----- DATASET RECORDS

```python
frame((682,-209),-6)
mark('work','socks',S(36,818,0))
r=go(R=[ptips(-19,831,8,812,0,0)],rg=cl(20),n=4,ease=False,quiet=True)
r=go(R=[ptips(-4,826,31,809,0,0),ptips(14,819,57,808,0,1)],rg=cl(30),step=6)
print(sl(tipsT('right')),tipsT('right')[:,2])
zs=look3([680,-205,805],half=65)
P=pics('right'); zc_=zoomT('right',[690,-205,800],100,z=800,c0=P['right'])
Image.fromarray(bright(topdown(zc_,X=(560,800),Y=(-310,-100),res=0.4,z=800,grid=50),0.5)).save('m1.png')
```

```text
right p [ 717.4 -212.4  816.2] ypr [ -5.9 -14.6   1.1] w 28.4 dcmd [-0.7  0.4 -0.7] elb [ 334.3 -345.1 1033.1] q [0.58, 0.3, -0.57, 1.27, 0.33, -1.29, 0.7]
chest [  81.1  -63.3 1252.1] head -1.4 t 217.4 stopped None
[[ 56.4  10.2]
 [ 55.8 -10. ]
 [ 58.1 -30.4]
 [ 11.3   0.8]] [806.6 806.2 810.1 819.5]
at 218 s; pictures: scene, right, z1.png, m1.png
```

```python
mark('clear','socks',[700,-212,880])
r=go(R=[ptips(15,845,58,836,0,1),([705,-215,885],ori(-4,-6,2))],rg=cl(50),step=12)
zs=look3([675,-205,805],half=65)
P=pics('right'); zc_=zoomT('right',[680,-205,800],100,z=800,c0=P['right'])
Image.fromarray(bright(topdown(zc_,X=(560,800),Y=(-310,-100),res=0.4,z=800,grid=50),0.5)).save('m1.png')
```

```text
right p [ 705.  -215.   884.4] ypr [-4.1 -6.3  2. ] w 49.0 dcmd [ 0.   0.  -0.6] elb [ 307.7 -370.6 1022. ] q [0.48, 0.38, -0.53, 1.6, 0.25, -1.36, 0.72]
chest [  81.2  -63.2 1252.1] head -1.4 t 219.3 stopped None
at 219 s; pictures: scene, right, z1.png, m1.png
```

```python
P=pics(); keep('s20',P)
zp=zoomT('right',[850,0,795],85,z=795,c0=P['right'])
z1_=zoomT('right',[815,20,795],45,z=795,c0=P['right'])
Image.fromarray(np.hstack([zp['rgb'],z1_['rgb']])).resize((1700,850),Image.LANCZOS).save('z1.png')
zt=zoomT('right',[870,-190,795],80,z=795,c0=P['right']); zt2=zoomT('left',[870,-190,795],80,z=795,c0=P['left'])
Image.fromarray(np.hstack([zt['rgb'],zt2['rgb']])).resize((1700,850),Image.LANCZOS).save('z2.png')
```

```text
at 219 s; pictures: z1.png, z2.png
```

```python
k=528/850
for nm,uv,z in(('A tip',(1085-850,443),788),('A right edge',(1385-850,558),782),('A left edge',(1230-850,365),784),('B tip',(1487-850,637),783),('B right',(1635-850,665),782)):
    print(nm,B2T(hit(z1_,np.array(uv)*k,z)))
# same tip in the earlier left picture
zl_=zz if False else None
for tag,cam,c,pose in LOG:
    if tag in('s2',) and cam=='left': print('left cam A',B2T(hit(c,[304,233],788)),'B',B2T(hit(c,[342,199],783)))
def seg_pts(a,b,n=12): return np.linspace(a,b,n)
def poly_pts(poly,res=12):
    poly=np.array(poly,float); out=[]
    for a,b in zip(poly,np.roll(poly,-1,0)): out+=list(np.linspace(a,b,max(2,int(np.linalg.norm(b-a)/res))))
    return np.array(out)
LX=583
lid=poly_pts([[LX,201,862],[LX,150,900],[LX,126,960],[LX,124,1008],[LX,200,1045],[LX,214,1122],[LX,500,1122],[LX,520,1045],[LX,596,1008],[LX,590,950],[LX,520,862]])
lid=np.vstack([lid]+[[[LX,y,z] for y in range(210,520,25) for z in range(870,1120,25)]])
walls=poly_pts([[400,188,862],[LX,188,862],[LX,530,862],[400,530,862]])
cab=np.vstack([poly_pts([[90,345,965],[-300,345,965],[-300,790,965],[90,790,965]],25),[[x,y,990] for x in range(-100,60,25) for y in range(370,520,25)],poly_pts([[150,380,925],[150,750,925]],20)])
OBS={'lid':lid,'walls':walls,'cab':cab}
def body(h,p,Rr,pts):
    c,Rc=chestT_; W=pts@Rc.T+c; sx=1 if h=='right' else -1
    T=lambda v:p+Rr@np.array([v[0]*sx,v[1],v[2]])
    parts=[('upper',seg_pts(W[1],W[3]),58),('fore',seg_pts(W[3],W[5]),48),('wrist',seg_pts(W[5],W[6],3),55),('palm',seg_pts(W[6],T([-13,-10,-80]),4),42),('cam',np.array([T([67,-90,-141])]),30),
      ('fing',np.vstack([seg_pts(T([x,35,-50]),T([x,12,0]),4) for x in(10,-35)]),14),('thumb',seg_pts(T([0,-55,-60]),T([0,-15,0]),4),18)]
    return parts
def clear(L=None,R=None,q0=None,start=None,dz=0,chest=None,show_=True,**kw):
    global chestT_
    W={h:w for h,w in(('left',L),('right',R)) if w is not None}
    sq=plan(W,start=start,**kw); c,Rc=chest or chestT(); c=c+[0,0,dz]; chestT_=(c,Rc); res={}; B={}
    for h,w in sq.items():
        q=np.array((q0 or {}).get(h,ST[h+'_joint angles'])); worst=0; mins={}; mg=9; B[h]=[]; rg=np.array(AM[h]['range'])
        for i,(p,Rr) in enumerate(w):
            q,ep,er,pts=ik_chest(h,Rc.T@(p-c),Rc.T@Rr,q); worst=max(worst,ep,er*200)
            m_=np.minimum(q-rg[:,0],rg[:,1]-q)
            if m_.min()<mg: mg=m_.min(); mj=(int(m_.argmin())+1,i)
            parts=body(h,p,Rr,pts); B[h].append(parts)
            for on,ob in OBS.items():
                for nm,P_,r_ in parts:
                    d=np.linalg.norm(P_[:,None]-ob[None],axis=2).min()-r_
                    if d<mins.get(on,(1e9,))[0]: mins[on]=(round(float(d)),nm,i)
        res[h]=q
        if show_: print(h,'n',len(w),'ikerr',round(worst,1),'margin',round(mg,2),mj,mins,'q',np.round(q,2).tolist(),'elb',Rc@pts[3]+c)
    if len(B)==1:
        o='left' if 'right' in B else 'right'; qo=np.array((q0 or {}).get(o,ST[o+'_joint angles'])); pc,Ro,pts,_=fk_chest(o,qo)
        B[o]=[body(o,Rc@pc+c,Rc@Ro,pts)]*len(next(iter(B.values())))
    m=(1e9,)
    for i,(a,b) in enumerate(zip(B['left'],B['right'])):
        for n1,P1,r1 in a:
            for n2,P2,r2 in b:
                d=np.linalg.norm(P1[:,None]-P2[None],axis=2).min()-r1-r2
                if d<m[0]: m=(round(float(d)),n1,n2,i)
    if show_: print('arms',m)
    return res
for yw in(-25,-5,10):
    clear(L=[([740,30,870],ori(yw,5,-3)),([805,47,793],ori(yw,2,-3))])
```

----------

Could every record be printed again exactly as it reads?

```python
frame((682,-209),-6)
mark('work','socks',S(36,818,0))
r=go(R=[ptips(-19,831,8,812,0,0)],rg=cl(20),n=4,ease=False,quiet=True)
r=go(R=[ptips(-4,826,31,809,0,0),ptips(14,819,57,808,0,1)],rg=cl(30),step=6)
print(sl(tipsT('right')),tipsT('right')[:,2])
zs=look3([680,-205,805],half=65)
P=pics('right'); zc_=zoomT('right',[690,-205,800],100,z=800,c0=P['right'])
Image.fromarray(bright(topdown(zc_,X=(560,800),Y=(-310,-100),res=0.4,z=800,grid=50),0.5)).save('m1.png')
```

```text
right p [ 717.4 -212.4  816.2] ypr [ -5.9 -14.6   1.1] w 28.4 dcmd [-0.7  0.4 -0.7] elb [ 334.3 -345.1 1033.1] q [0.58, 0.3, -0.57, 1.27, 0.33, -1.29, 0.7]
chest [  81.1  -63.3 1252.1] head -1.4 t 217.4 stopped None
[[ 56.4  10.2]
 [ 55.8 -10. ]
 [ 58.1 -30.4]
 [ 11.3   0.8]] [806.6 806.2 810.1 819.5]
at 218 s; pictures: scene, right, z1.png, m1.png
```

```python
mark('clear','socks',[700,-212,880])
r=go(R=[ptips(15,845,58,836,0,1),([705,-215,885],ori(-4,-6,2))],rg=cl(50),step=12)
zs=look3([675,-205,805],half=65)
P=pics('right'); zc_=zoomT('right',[680,-205,800],100,z=800,c0=P['right'])
Image.fromarray(bright(topdown(zc_,X=(560,800),Y=(-310,-100),res=0.4,z=800,grid=50),0.5)).save('m1.png')
```

```text
right p [ 705.  -215.   884.4] ypr [-4.1 -6.3  2. ] w 49.0 dcmd [ 0.   0.  -0.6] elb [ 307.7 -370.6 1022. ] q [0.48, 0.38, -0.53, 1.6, 0.25, -1.36, 0.72]
chest [  81.2  -63.2 1252.1] head -1.4 t 219.3 stopped None
at 219 s; pictures: scene, right, z1.png, m1.png
```

```python
P=pics(); keep('s20',P)
zp=zoomT('right',[850,0,795],85,z=795,c0=P['right'])
z1_=zoomT('right',[815,20,795],45,z=795,c0=P['right'])
Image.fromarray(np.hstack([zp['rgb'],z1_['rgb']])).resize((1700,850),Image.LANCZOS).save('z1.png')
zt=zoomT('right',[870,-190,795],80,z=795,c0=P['right']); zt2=zoomT('left',[870,-190,795],80,z=795,c0=P['left'])
Image.fromarray(np.hstack([zt['rgb'],zt2['rgb']])).resize((1700,850),Image.LANCZOS).save('z2.png')
```

```text
at 219 s; pictures: z1.png, z2.png
```

```python
k=528/850
for nm,uv,z in(('A tip',(1085-850,443),788),('A right edge',(1385-850,558),782),('A left edge',(1230-850,365),784),('B tip',(1487-850,637),783),('B right',(1635-850,665),782)):
    print(nm,B2T(hit(z1_,np.array(uv)*k,z)))
# same tip in the earlier left picture
zl_=zz if False else None
for tag,cam,c,pose in LOG:
    if tag in('s2',) and cam=='left': print('left cam A',B2T(hit(c,[304,233],788)),'B',B2T(hit(c,[342,199],783)))
def seg_pts(a,b,n=12): return np.linspace(a,b,n)
def poly_pts(poly,res=12):
    poly=np.array(poly,float); out=[]
    for a,b in zip(poly,np.roll(poly,-1,0)): out+=list(np.linspace(a,b,max(2,int(np.linalg.norm(b-a)/res))))
    return np.array(out)
LX=583
lid=poly_pts([[LX,201,862],[LX,150,900],[LX,126,960],[LX,124,1008],[LX,200,1045],[LX,214,1122],[LX,500,1122],[LX,520,1045],[LX,596,1008],[LX,590,950],[LX,520,862]])
lid=np.vstack([lid]+[[[LX,y,z] for y in range(210,520,25) for z in range(870,1120,25)]])
walls=poly_pts([[400,188,862],[LX,188,862],[LX,530,862],[400,530,862]])
cab=np.vstack([poly_pts([[90,345,965],[-300,345,965],[-300,790,965],[90,790,965]],25),[[x,y,990] for x in range(-100,60,25) for y in range(370,520,25)],poly_pts([[150,380,925],[150,750,925]],20)])
OBS={'lid':lid,'walls':walls,'cab':cab}
def body(h,p,Rr,pts):
    c,Rc=chestT_; W=pts@Rc.T+c; sx=1 if h=='right' else -1
    T=lambda v:p+Rr@np.array([v[0]*sx,v[1],v[2]])
    parts=[('upper',seg_pts(W[1],W[3]),58),('fore',seg_pts(W[3],W[5]),48),('wrist',seg_pts(W[5],W[6],3),55),('palm',seg_pts(W[6],T([-13,-10,-80]),4),42),('cam',np.array([T([67,-90,-141])]),30),
      ('fing',np.vstack([seg_pts(T([x,35,-50]),T([x,12,0]),4) for x in(10,-35)]),14),('thumb',seg_pts(T([0,-55,-60]),T([0,-15,0]),4),18)]
    return parts
def clear(L=None,R=None,q0=None,start=None,dz=0,chest=None,show_=True,**kw):
    global chestT_
    W={h:w for h,w in(('left',L),('right',R)) if w is not None}
    sq=plan(W,start=start,**kw); c,Rc=chest or chestT(); c=c+[0,0,dz]; chestT_=(c,Rc); res={}; B={}
    for h,w in sq.items():
        q=np.array((q0 or {}).get(h,ST[h+'_joint angles'])); worst=0; mins={}; mg=9; B[h]=[]; rg=np.array(AM[h]['range'])
        for i,(p,Rr) in enumerate(w):
            q,ep,er,pts=ik_chest(h,Rc.T@(p-c),Rc.T@Rr,q); worst=max(worst,ep,er*200)
            m_=np.minimum(q-rg[:,0],rg[:,1]-q)
            if m_.min()<mg: mg=m_.min(); mj=(int(m_.argmin())+1,i)
            parts=body(h,p,Rr,pts); B[h].append(parts)
            for on,ob in OBS.items():
                for nm,P_,r_ in parts:
                    d=np.linalg.norm(P_[:,None]-ob[None],axis=2).min()-r_
                    if d<mins.get(on,(1e9,))[0]: mins[on]=(round(float(d)),nm,i)
        res[h]=q
        if show_: print(h,'n',len(w),'ikerr',round(worst,1),'margin',round(mg,2),mj,mins,'q',np.round(q,2).tolist(),'elb',Rc@pts[3]+c)
    if len(B)==1:
        o='left' if 'right' in B else 'right'; qo=np.array((q0 or {}).get(o,ST[o+'_joint angles'])); pc,Ro,pts,_=fk_chest(o,qo)
        B[o]=[body(o,Rc@pc+c,Rc@Ro,pts)]*len(next(iter(B.values())))
    m=(1e9,)
    for i,(a,b) in enumerate(zip(B['left'],B['right'])):
        for n1,P1,r1 in a:
            for n2,P2,r2 in b:
                d=np.linalg.norm(P1[:,None]-P2[None],axis=2).min()-r1-r2
                if d<m[0]: m=(round(float(d)),n1,n2,i)
    if show_: print('arms',m)
    return res
for yw in(-25,-5,10):
    clear(L=[([740,30,870],ori(yw,5,-3)),([805,47,793],ori(yw,2,-3))])
```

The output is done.